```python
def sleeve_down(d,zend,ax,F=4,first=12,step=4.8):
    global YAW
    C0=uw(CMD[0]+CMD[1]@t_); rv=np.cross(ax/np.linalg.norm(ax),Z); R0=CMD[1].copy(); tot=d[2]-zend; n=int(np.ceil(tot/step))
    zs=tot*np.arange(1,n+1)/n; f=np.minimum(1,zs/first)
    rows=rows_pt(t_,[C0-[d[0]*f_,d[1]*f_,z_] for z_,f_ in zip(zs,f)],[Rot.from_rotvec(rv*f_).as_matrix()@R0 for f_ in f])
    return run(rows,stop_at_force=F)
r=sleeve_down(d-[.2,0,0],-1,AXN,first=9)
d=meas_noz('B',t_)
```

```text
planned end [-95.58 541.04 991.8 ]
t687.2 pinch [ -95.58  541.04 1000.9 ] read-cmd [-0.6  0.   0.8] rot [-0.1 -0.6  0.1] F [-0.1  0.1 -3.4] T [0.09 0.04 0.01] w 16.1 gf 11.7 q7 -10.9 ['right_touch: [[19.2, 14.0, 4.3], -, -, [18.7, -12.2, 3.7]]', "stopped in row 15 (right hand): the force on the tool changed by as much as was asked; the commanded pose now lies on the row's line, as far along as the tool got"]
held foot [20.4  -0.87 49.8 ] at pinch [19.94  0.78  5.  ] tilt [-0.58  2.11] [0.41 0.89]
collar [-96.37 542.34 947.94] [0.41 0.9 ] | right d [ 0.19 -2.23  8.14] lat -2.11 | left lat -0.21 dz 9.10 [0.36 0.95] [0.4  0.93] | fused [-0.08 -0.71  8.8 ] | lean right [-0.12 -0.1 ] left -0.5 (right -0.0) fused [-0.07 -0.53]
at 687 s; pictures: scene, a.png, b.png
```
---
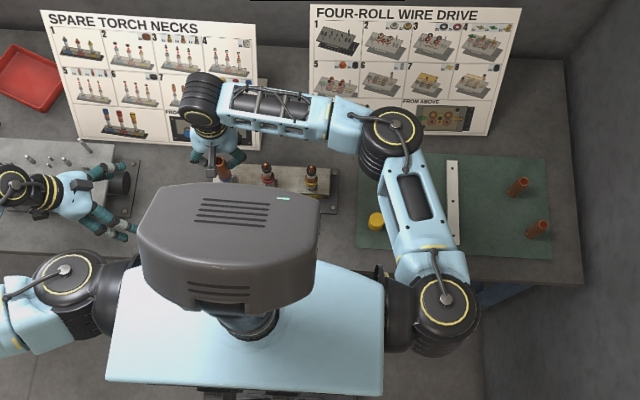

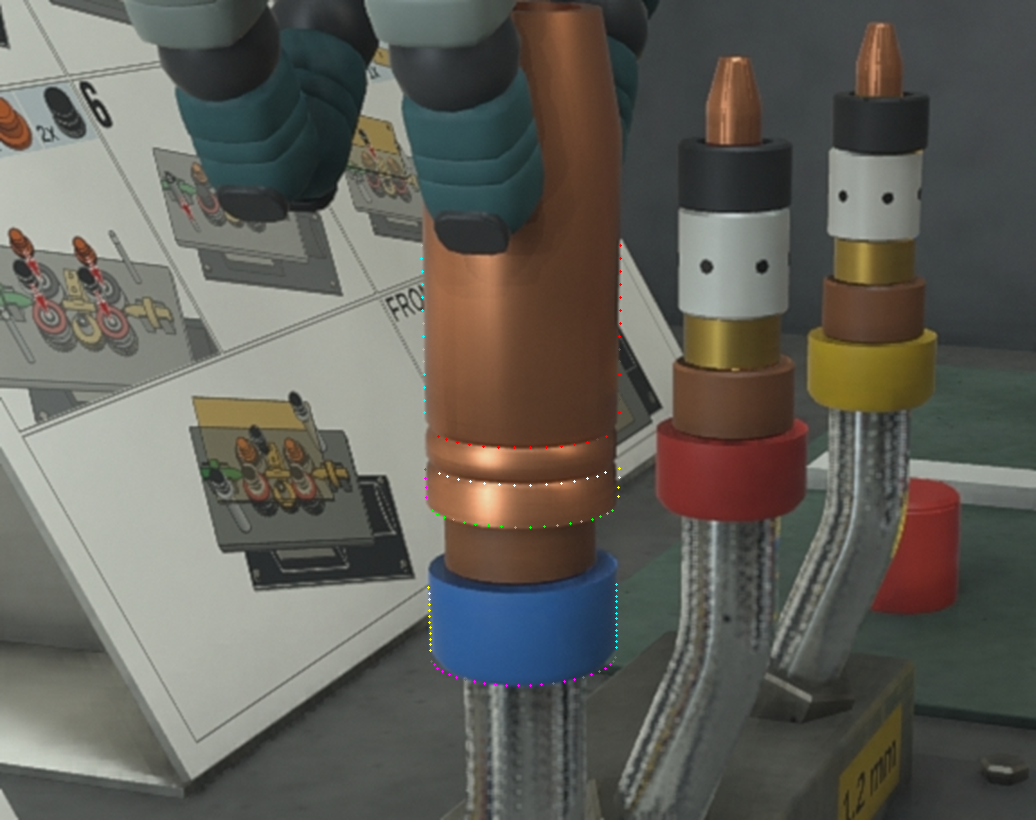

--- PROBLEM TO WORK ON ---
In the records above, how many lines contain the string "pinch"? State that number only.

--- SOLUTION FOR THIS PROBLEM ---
2